The government’s been accused of handing out “jobs for the boys” and putting men with dubious backgrounds at the helm of the police and corrections.
The former Land Force commander Brigadier General Sitiveni Qiliho has been confirmed in the role as Police Commissioner.
He has been acting in the role since the South African Ben Groenewald left suddenly in November saying the military had been interfering too much in policing work.
Francis Kean, a former navy commander and brother in law of the prime minister, Frank Bainimarama, has been appointed to the role of Prisons Commissioner.
Opposition leader Ro Teimumu says the appointments are from Bainimarama’s inner circle of military men and show Fiji is still a militarised state.

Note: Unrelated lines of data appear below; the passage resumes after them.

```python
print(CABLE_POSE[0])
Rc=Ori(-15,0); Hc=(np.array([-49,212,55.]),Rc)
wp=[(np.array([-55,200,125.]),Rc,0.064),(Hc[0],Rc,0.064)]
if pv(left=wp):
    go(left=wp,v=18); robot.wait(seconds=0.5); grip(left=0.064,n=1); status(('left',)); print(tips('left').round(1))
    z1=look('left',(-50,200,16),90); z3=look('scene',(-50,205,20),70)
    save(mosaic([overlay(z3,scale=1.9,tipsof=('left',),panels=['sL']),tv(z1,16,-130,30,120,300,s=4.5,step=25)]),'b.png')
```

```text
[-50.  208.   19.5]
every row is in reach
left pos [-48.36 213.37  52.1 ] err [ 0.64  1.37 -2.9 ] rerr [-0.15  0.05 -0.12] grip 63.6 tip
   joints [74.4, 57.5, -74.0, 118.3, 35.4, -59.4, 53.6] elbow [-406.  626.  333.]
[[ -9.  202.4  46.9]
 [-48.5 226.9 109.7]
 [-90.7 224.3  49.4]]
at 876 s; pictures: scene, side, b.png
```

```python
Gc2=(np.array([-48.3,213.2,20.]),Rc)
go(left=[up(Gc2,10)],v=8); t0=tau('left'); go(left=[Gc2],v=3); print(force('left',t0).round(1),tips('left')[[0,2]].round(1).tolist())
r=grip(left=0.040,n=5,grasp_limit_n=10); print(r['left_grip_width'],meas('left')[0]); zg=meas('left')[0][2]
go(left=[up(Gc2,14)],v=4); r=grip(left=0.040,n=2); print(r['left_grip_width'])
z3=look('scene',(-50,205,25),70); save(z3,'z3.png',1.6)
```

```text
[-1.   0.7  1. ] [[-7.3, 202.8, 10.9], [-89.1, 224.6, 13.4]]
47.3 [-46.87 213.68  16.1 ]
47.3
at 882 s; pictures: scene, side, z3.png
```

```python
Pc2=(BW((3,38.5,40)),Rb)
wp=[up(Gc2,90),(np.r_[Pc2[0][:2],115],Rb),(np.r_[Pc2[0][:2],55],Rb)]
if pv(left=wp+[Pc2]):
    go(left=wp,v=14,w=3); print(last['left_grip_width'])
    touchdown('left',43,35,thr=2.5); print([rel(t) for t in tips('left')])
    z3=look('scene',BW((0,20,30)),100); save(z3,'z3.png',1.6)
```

She says the elections of 2014 were to put an end to eight years of military rule.
She told Radio New Zealand she is not only worried about these men’s strong links with the military but also other longstanding issues.
She says that the police chief Sitiveni Qiliho in particular has many questions to answer about allegations of abuse against him.
She points out that Francis Kean, the man who is now chief of Fiji’s prisons, was convicted of manslaughter in 2006.
Ro Teimumu also says the appointments are unconstitutional because she feels the body which makes the crucial appointments, the Constitutional Offices Commission, has been politicised.
She says it’s dysfunctional and farcical.
She and her appointee, the lawyer Richard Naidu, who are meant to give the commission some balance, no longer go to its meetings because they say it’s just a rubber stamp.